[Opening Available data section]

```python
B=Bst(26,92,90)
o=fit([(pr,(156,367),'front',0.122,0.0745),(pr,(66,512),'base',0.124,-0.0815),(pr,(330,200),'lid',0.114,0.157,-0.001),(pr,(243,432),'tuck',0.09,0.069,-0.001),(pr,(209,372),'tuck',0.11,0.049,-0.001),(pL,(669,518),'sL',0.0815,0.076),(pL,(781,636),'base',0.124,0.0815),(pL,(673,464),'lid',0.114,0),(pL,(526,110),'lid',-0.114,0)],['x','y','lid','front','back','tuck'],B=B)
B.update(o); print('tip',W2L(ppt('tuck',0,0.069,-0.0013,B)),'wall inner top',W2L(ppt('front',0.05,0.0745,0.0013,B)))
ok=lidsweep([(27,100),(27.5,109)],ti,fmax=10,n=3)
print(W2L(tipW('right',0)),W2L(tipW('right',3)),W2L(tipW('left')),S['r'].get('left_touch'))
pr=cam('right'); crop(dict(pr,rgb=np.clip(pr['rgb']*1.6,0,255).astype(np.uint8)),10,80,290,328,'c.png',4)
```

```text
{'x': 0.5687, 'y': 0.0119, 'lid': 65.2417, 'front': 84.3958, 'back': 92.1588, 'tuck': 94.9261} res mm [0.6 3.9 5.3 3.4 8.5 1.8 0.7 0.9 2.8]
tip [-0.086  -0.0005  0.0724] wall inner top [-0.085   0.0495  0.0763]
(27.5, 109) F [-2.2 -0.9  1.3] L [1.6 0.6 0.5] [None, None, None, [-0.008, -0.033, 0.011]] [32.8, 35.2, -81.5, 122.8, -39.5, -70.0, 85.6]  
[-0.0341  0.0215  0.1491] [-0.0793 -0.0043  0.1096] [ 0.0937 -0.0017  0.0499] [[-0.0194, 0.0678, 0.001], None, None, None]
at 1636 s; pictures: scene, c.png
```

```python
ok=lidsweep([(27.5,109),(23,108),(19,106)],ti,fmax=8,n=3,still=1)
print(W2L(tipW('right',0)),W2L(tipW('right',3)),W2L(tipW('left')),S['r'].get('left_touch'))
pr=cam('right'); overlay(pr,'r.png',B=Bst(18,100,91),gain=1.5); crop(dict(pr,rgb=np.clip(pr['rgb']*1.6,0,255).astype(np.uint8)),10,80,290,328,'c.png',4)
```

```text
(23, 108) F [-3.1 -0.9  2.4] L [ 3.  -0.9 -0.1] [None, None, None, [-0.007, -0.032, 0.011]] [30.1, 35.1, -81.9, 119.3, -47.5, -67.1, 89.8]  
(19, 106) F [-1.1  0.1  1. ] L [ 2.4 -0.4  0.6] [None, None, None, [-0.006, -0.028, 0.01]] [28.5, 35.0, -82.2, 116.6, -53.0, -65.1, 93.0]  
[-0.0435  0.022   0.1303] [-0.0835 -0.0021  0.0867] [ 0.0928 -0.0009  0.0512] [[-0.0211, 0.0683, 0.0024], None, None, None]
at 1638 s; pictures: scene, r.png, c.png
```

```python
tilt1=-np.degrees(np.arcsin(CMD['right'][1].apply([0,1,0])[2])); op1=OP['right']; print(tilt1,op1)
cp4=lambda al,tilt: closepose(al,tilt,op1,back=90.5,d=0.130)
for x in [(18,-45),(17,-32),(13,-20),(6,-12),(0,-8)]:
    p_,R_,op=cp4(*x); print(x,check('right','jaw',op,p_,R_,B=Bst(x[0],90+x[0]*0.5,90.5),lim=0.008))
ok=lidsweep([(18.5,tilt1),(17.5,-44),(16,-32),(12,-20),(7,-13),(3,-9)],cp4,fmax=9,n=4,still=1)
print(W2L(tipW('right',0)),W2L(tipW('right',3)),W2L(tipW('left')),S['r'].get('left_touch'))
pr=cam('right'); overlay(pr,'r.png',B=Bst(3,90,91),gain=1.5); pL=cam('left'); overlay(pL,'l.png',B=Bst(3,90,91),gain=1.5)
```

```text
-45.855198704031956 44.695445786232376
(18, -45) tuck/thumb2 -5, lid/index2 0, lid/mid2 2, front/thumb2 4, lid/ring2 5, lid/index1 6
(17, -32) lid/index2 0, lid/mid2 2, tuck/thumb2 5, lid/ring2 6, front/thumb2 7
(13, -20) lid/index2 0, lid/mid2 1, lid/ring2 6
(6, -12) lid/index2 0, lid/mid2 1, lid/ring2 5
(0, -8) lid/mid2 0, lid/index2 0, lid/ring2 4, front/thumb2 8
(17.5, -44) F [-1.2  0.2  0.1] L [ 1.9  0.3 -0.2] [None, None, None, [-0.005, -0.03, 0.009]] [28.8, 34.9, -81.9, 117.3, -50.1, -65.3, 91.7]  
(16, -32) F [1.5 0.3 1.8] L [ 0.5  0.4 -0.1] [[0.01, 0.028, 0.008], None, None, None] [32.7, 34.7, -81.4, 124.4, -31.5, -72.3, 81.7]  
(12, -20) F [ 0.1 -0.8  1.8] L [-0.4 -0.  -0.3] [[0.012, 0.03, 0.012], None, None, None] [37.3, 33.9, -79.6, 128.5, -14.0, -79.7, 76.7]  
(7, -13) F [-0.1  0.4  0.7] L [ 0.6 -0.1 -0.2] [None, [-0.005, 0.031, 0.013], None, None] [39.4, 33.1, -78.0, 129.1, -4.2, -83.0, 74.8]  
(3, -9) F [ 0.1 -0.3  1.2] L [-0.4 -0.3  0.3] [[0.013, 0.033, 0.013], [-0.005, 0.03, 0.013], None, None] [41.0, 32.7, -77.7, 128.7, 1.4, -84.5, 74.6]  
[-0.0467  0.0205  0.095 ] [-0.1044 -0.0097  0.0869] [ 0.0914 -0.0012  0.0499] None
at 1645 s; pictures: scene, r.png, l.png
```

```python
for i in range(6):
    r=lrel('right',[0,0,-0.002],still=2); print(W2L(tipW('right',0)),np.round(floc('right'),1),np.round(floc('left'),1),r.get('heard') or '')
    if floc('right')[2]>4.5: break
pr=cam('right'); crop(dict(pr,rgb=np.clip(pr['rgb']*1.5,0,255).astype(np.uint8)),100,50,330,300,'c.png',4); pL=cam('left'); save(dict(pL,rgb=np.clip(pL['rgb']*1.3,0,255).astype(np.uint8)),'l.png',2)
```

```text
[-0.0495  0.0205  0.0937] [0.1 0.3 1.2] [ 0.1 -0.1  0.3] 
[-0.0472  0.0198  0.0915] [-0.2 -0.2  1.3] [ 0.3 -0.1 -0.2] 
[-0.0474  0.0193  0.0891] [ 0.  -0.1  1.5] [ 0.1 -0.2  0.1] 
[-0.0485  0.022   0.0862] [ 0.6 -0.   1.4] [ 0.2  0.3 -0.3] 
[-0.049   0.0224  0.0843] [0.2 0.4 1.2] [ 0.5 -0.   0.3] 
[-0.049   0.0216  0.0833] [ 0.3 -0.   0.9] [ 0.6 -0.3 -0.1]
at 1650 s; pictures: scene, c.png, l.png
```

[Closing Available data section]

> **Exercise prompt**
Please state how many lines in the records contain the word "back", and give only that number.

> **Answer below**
3